Он сам себе — и Зевс, и Параклет:
сам кости выроет, сам череп и скелет
обтянет жилами, задрапирует кожей.
Ах, то-то я смотрю: то голова
торчит безносая, то из ушей — трава
ползёт пожухлая, то рот в червях кривится…
А вместо глаз — в слепых щелях лица
стекло бутылочное, попки огурца,
две пуговицы иль обрезки ситца.
…С тех пор, как монстры поселились тут,
бельчата падают с ветвей и птицы мрут,
рябины чахнут, даль темна и мглиста.
И лишь шиповник мой из западни
топорщится колючками — сродни
дворецкому у князя-монархиста.
Да ветер из порушенных домов
доносит отзвуки то музыки, то слов:
душа от них не то чтоб даже грелась
или кормилась — попадала вдруг
в приволье ласточки, и — на лету упруг —
её подхватывал и нёс в пространство мелос.
В приволье ласточки, в блаженство соловья…
Душа начётчика лишь пробует, как я,
собрать потоптанное, сдать в музей под номер.
И атмосферу ту восстановить…
Но не догнать уже, не изловить
той ласточки,
и соловей тот помер.
Пленник
Пленный солдат не глядит в упор,
косит — и ни ме, ни бе.
Но чует печёнкой, что этот спор
идёт о его судьбе.
Один охранник — белый, седой:
— Нехай валит домой!
— В расход его! — говорит молодой. —
Зароем, и с глаз долой!
За складкой ночи, сырой стеной,
за хрупкой сетчаткой глаз,
за чуткою перепонкой ушной
решается всё сейчас!
За далью неба, там, где пасут
духи — наш овчий двор,
едва ль не с рожденья наш длится суд,
выносится приговор.
Один — смотрящий — не ест, не спит:
— Ослабь, говорит, ремни!
А другой говорит, другой говорит:
— Потуже всё затяни!
Железом, жестью, ржавью, фольгой
жизнь схвачена в каждом шве…
Один говорит, говорит другой
у пленника в голове.
…Когда же откроешь ты третий глаз,
услышишь ты третий глас:
ни вправо, ни влево, — тебе тотчас
откроется тайный лаз.
Но сам себе не дай слабину,
себе не черти черту,
спускаясь в самую глубину,
летящую в высоту.
Человек
Молодой человек прекрасен, как сильный лось,
напролом сквозь кусты ломясь и ломая сучья.

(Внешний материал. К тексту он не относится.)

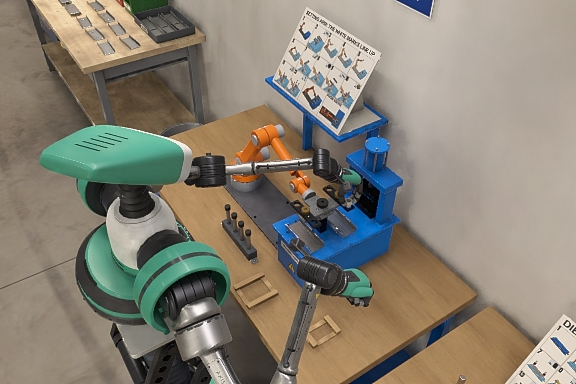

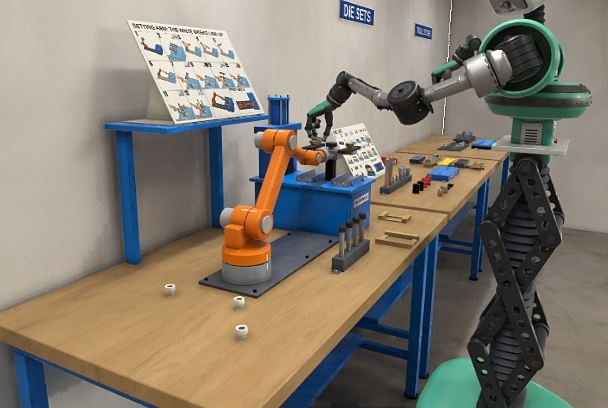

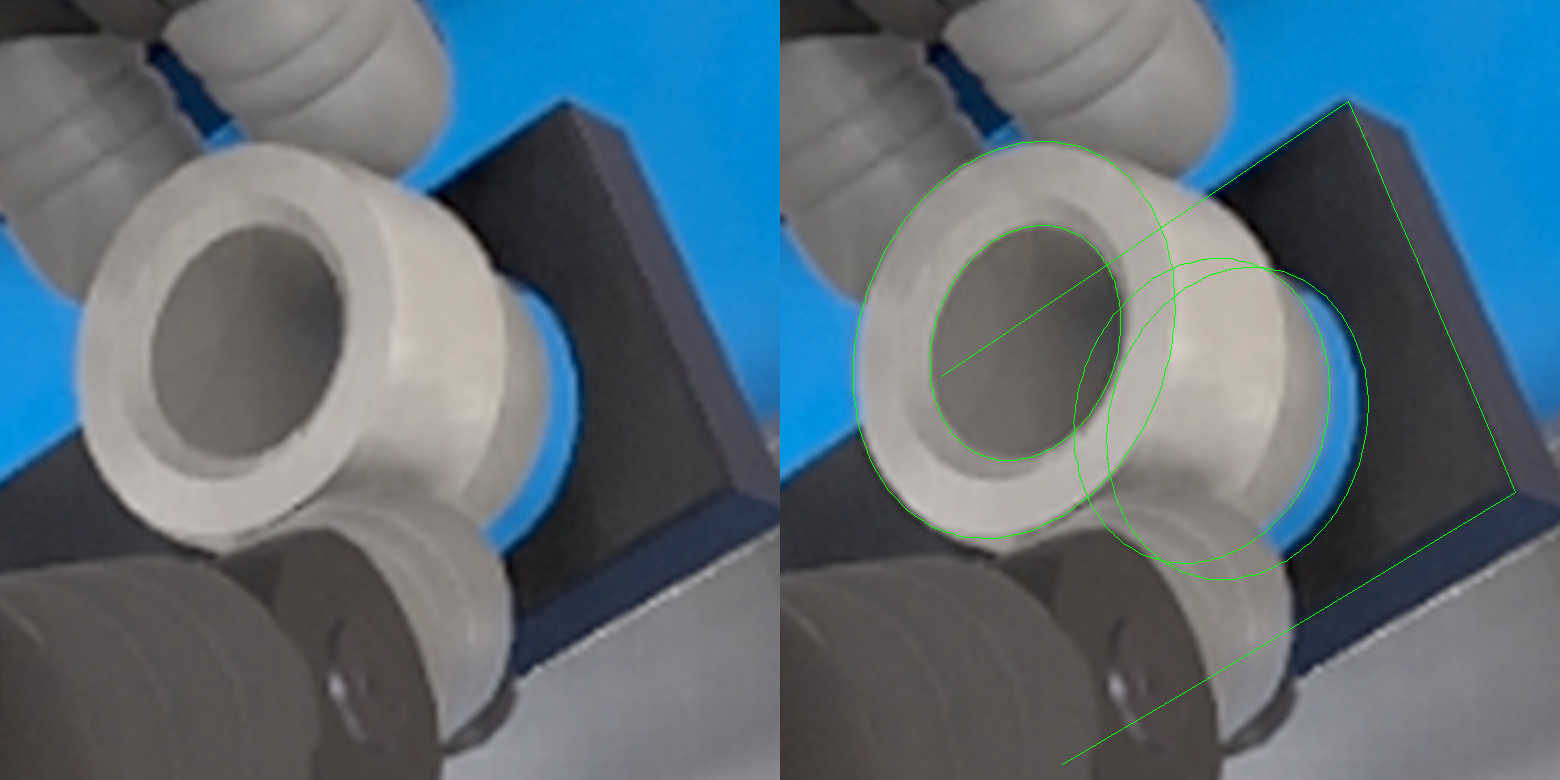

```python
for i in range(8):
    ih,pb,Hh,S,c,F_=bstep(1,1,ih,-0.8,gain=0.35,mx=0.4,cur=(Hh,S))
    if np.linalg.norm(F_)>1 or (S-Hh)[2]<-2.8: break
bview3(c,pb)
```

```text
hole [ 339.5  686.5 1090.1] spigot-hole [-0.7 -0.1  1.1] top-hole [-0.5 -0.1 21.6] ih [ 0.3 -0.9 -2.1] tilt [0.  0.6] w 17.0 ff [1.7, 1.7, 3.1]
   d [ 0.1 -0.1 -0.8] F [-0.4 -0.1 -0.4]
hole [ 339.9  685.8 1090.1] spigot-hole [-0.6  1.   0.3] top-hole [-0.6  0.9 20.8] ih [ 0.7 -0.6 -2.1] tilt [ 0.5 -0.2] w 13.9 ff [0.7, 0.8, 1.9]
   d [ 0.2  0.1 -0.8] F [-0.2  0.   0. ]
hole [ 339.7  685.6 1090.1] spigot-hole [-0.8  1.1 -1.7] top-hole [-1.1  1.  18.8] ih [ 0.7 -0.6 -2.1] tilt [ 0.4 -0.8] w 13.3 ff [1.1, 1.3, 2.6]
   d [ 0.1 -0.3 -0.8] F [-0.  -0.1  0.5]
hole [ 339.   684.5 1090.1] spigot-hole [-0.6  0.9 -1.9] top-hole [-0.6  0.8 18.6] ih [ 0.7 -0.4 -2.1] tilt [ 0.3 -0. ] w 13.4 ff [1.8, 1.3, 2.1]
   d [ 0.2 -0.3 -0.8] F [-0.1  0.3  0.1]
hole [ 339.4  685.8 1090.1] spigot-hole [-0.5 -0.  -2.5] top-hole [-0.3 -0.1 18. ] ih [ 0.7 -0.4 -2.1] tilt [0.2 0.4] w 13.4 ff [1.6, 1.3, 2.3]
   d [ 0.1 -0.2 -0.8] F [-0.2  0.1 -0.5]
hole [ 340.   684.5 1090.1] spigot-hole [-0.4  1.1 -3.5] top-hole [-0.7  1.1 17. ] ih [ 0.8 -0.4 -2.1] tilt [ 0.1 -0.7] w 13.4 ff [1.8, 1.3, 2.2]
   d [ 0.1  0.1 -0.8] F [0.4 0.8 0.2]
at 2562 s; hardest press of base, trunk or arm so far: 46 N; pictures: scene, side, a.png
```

Он проходит время своё насквозь,
а выходит он, как барсук, где нора барсучья.
Где ж взыграние лимфы, кипящий сладкий дурман?
Где ж те воины в красных туниках — тельца кровяные?
Нет, он с присвистом дышит, как порванный барабан:
дребезжат мембраны, тусклы глаза слюдяные.
Ах, мне жаль твоей молодой красоты, герой!
Матереет нежная плоть, раздувает жилы, как лава,
обрастает лишнею кожей, родинками, корой,
словно пробует в землю корнями врасти коряво.
Но всего прекрасней младенец — новенький, золотой!
Он в земном ничего не смыслит — его ласкает
пенье духов небесных — там, в синеве густой:
им он машет руками да с губ пузыри пускает.
Ожог
Странный человек! Всё о себе он
смотрит долгий сон,
по пространствам мировым рассеян,
в бездны погружён.
У него взаправдашние кости,
кровь, глаза и сухожилья, но —
ходят к нему призрачные гости:
свет зажгут, а в комнате темно.
Говорят бессвязно, безъязыко.
Соль пресна, а перец не горчит.
То ль глухие, то ль не слышат крика,
то ли он лишь мысленно кричит.
У него взаправдашнее горло —
можно шарф на шее завязать,
но когда от этих снов припёрло,
хочется кому-то рассказать.
Что живой он, настоящий, много
есть тому свидетельств: этот — впрок —
на запястье бурый след ожога:
бабушкой пролитый кипяток!
Травма
Его ударило не сильно: чуть задело,
едва затронуло, но вот — слегка заело,
едва царапнуло его, но замутило,
из глаза капнуло и закрутило:
обезоружило, затрепетало
и обнаружило, что всё пропало!
И заморочило, и закололо,
и раскурочило, перемололо.
И что-то грохнуло и надломилось…
И сердце охнуло. Остановилось.
Народная песня
Не ругай меня, жена, что я ёрш, что я ёж.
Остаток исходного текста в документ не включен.